Esta primera prueba llevó al optimismo de autoridades de que se acerca un futuro rescate exitoso de los 32 mineros chileno y uno boliviano, que han sobrevivido con dietas especiales suministradas a través de un pequeño orificio por el cual el 22 de agosto agitaron los corazones del mundo al avisar a través de un escrito en un papel que estaban vivos.

Si la capsula queda atascada. El fracaso de la operación no deja de ser factible puesto que la cápsula podría quedar atascada con uno de los mineros en el ascenso de los 622 metros, debido al largo de la jaula, desviaciones o posibles desmoronamientos al interior del ducto que sólo fue reforzado parcialmente.

La cápsula está equipada con un arnés para sujetar a los mineros, un tubo de oxígeno y un micrófono.
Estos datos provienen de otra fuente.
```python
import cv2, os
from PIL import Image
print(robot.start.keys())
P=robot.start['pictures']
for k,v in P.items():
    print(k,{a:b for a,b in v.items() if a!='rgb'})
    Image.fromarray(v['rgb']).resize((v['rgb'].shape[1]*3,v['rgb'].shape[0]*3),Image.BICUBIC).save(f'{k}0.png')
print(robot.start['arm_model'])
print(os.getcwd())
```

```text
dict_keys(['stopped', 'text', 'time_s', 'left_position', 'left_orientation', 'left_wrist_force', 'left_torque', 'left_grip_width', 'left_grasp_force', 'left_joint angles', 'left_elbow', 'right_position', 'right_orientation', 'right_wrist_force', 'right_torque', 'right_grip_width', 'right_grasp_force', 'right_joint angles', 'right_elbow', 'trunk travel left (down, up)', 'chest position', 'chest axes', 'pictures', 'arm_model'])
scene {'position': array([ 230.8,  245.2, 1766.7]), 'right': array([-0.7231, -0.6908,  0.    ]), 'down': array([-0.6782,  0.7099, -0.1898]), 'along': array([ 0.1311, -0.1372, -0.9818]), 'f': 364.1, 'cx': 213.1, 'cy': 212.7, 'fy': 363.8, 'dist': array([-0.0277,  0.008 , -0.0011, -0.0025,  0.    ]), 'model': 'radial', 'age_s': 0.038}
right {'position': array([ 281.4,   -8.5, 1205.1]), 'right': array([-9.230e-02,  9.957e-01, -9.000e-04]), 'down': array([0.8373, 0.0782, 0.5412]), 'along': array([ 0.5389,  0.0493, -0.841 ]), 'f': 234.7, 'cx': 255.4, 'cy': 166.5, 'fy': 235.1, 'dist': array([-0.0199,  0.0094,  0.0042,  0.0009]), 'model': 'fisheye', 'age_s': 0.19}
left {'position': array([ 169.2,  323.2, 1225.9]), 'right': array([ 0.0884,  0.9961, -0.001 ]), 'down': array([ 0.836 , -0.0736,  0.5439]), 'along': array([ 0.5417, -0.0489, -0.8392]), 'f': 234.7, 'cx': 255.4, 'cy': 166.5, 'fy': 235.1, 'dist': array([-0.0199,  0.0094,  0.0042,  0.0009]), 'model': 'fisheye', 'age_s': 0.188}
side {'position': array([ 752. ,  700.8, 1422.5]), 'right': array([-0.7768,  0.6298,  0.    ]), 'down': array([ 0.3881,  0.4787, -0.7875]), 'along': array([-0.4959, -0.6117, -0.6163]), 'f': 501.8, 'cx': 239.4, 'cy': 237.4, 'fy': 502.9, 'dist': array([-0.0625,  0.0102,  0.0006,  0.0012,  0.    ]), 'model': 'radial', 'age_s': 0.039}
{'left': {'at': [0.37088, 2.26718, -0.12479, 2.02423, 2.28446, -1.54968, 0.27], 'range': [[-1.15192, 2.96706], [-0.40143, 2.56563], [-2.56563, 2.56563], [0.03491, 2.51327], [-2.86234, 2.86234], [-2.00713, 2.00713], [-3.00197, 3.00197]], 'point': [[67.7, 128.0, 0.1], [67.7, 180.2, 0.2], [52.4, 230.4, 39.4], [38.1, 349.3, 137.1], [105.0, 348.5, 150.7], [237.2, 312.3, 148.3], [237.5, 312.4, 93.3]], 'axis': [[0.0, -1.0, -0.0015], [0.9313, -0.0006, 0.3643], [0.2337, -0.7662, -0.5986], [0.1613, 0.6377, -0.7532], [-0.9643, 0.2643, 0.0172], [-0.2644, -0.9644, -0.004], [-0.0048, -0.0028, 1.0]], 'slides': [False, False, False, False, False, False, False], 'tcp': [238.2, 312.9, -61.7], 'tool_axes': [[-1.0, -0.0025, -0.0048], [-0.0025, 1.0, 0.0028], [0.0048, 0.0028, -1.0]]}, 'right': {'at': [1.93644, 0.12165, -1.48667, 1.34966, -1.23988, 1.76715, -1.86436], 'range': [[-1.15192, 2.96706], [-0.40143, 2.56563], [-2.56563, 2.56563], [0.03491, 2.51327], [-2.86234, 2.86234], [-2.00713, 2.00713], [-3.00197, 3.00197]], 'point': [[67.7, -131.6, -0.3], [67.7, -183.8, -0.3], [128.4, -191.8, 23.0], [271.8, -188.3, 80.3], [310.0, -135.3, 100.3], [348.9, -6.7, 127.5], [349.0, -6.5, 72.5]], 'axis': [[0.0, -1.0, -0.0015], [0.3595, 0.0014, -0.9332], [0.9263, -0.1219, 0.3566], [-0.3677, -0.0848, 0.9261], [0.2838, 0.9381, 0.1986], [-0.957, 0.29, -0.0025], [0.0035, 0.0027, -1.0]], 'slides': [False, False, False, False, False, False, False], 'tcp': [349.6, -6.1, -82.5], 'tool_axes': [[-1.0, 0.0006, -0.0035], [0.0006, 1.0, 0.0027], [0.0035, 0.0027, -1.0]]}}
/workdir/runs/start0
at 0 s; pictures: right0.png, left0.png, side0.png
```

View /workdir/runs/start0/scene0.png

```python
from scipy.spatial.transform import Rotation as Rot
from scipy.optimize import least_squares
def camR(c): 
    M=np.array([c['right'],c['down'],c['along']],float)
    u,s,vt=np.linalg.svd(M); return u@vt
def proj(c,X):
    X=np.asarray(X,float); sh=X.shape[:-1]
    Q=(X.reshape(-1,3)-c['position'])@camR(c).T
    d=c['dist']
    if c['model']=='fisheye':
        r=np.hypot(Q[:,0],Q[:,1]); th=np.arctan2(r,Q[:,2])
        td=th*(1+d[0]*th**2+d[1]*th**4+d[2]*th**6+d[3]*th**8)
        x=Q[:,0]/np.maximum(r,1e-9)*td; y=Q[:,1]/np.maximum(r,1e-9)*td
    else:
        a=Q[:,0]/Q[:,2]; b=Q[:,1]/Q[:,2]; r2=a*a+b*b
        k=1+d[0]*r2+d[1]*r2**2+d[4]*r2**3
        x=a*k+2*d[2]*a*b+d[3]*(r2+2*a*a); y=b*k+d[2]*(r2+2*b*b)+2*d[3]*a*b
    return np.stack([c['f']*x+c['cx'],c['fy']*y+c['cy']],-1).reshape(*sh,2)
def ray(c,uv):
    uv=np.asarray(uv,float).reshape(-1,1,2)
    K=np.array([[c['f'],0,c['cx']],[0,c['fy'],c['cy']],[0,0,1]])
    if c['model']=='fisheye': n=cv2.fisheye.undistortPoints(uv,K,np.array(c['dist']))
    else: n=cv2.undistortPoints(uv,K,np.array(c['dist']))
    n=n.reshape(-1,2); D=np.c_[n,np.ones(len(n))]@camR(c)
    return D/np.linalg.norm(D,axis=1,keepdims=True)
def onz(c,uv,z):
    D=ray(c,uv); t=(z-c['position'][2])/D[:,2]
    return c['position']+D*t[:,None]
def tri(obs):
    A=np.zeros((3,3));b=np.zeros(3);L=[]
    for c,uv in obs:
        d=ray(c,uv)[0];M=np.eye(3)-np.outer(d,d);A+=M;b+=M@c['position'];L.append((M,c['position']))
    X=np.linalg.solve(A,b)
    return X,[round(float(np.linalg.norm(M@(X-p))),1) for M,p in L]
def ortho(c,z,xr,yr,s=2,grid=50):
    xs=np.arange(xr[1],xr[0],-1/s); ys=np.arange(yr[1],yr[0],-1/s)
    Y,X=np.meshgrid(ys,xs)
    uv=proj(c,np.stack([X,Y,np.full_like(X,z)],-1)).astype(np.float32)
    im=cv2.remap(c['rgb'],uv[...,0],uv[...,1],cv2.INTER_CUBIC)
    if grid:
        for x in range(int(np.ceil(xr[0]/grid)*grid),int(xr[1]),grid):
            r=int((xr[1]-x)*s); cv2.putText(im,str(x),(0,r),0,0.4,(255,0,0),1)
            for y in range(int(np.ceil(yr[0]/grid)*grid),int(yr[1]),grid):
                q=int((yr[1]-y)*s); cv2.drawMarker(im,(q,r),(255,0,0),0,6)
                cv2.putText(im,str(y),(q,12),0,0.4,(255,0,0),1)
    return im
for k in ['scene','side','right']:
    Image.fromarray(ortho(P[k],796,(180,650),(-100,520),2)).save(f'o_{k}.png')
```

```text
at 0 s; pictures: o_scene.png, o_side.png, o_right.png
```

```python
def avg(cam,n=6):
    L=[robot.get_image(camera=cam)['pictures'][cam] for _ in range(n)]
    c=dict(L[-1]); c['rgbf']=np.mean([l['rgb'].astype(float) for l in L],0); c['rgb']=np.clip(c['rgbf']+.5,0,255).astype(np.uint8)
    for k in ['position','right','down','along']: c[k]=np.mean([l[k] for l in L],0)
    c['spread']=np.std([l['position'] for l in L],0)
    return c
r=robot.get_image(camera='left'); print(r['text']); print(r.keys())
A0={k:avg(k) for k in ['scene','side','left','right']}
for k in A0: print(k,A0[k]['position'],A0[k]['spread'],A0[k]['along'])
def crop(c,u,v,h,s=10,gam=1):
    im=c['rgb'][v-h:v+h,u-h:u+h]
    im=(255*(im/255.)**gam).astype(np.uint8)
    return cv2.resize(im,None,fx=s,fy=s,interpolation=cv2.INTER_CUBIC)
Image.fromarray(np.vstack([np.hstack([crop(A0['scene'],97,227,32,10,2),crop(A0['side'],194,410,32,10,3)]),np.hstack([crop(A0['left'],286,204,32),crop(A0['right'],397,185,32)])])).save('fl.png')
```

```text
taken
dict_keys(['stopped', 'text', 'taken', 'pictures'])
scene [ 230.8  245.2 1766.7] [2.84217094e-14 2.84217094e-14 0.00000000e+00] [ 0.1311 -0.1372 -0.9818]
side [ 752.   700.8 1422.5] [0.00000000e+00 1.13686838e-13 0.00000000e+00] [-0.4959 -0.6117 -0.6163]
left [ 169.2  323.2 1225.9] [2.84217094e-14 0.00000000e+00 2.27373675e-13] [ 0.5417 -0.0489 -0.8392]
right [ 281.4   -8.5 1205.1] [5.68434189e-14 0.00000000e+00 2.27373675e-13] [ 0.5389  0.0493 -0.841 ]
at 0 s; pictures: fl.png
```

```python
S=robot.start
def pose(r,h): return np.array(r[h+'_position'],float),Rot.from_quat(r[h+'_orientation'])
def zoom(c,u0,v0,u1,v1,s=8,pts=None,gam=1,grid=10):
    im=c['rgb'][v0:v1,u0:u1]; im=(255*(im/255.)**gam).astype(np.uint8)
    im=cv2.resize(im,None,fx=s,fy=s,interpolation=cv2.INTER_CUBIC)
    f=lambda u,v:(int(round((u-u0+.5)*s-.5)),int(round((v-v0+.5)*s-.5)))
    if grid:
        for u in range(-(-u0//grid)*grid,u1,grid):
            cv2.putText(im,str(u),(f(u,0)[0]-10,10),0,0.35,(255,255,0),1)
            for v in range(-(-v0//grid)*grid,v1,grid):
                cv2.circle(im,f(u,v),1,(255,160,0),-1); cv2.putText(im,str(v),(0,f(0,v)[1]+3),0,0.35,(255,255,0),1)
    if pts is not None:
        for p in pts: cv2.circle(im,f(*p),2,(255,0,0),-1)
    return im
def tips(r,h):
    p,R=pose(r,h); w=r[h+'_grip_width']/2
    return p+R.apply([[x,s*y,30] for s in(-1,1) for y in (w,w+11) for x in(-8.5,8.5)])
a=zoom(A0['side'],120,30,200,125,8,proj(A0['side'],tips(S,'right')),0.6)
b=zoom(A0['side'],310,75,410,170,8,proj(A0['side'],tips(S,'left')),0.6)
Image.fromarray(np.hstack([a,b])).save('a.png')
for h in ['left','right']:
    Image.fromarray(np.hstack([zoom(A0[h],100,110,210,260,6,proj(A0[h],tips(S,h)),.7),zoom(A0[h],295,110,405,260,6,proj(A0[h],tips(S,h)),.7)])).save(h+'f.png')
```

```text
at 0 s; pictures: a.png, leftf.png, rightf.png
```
El casco del minero tiene altavoces para una permanente comunicación en el ascenso con el equipo de rescate que lo aguarda en la superficie.

Si la jaula llegara a quedar atascada en su ascenso, posee un sistema de emergencia para que el minero active su desmontaje en dos, lo que implicaría que el hombre pueda regresar al fondo de la mina en una parte de la cápsula y apoyado en un sistema hidráulico.

En caso de que fallara este plan, el equipo de rescate deberá remover el resto de la cápsula que quedó atrapada en el ducto y que podría ser reemplazada por una más pequeña para continuar con las labores.

El plan “C”. Pese a que este sábado fue lograda la perforación crucial del ducto por el cual serían evacuados los mineros, el equipo a cargo del rescate decidió que otra máquina, llamada el "Plan C", siga adelante con una perforación en paralelo que realiza en la mina desde hace varias semanas.

Su meta son 580 metros de profundidad y ya lleva cerca de 457 metros en un diámetro mayor que el ducto que se empleará para el rescate y en un ángulo más directo, lo que permitiría un ascenso de la cápsula sin tanto desvío o fricción.

Pero este plan atrasaría las labores de evacuación al menos una semana más.